Solving the PDE 
Find the function $f=f(x,u,u')$ for which the equality
$$\frac{\partial}{\partial x}\left(\frac{\partial f}{\partial u'} \right)=\frac{\partial^2}{\partial x^2}\left( u+u^2\right)$$ holds.
Here, $u=u(x)$ and $u'=\partial u/\partial x$. It is presumed that $u(x)\rightarrow0$ as $x \rightarrow \pm \infty$.

This is what I have tried so far: Integrate once to find
$$\left(\frac{\partial f}{\partial u'} \right)=\frac{\partial}{\partial x}\left( u+u^2\right)$$
Can I now do this and somehow resolve through per partes?
$$f=\int \frac{\partial}{\partial x}\left( u+u^2\right)\partial u'$$
Maybe the differential $\partial u'=\partial(du/dx)$ can be in some way simplified.
 A: I have found an $f$ that satisfies your equation.
$$f=\left[\frac{1}{2}+u\right](u’)^2+g(x,u)$$
where $g(x,u)$ is some unknown function that would need to be found using boundary or some other data.
To make this as simple as possible, let’s do this the easy way and start with your final equation.
$$f=\int\frac{\partial}{\partial x}(u+u^2)\;\partial u’$$
It is best to interpret this integral representation as the anti-derivative.
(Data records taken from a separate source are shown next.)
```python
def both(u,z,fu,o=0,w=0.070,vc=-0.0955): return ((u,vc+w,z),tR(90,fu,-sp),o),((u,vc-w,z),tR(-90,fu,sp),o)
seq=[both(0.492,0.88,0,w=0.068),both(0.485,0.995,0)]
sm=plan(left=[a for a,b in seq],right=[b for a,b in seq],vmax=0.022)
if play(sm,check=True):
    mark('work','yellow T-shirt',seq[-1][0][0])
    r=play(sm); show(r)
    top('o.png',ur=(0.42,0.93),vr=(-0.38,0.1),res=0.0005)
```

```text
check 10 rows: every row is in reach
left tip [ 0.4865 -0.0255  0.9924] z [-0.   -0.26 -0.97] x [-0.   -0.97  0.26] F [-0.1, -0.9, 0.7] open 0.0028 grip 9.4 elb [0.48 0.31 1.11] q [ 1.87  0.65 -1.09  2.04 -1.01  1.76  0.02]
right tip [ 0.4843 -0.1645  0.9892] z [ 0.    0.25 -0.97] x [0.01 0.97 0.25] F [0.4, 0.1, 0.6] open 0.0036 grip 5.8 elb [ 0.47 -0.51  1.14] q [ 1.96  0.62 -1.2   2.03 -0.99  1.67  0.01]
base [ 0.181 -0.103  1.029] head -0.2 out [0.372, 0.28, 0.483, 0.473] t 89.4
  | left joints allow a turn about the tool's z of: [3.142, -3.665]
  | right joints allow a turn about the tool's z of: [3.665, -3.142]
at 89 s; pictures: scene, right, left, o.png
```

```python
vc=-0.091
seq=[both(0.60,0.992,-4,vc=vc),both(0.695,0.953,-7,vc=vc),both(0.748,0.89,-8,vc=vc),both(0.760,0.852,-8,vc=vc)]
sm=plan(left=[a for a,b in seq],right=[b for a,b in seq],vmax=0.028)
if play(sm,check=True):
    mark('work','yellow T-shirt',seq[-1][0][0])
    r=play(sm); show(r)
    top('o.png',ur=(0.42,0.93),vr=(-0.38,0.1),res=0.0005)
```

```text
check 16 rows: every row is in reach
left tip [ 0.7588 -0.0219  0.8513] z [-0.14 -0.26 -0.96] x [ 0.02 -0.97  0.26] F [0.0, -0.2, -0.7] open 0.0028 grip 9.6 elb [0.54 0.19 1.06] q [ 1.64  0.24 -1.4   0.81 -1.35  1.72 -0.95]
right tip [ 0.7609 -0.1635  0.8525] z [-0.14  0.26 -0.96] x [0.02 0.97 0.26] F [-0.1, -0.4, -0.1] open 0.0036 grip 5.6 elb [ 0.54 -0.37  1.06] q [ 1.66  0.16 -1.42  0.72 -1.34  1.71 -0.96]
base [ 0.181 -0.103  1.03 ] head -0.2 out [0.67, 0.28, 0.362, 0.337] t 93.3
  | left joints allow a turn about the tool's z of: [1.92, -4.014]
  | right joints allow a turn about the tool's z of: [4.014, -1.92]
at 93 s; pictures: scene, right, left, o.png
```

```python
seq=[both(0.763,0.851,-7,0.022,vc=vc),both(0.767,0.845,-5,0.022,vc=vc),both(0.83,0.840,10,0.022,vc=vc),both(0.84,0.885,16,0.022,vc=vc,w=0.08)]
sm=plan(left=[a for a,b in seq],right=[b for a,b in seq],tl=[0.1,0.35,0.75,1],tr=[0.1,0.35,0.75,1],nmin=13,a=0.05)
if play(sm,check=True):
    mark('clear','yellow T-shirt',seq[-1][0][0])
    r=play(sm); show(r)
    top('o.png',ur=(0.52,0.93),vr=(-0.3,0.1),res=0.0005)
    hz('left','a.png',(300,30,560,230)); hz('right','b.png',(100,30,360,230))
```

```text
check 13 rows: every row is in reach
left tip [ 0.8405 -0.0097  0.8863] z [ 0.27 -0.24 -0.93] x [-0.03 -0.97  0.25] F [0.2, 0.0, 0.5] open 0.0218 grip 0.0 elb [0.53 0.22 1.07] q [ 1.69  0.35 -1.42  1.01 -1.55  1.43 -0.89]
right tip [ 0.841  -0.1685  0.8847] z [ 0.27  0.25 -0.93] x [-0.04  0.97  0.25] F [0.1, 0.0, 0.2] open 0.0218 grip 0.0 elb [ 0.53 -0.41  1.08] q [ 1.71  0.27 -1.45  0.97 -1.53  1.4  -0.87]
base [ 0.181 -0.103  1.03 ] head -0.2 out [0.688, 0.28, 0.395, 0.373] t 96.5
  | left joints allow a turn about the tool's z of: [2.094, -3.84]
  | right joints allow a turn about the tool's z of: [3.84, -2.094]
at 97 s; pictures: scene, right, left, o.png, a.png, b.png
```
With that said, there isn’t much stopping you from taking the anti-derivative w.r.t. $u’$. Differentiate inside the expression and do so.
$$f=\int(u’+2uu’)\;\partial u’=\frac{1}{2}(u’)^2+u(u’)^2+g(x,u)$$
The extra term $g(x,u)$ is necessary as we took the anti derivative w.r.t. $u’$. Plugging the result back into your equation verifies that this is a solution.
Aside: Your PDE closely resembles that of the Euler-Lagrange equation.
$$\frac{d}{dx}\frac{\partial f}{\partial u’}=\frac{\partial f}{\partial u}$$
If $f$ we’re to satisfy this equation, it would be called a “Lagrangian”. However, I believe this would result in a different $f$ than your given problem. Just an extra tid-bit.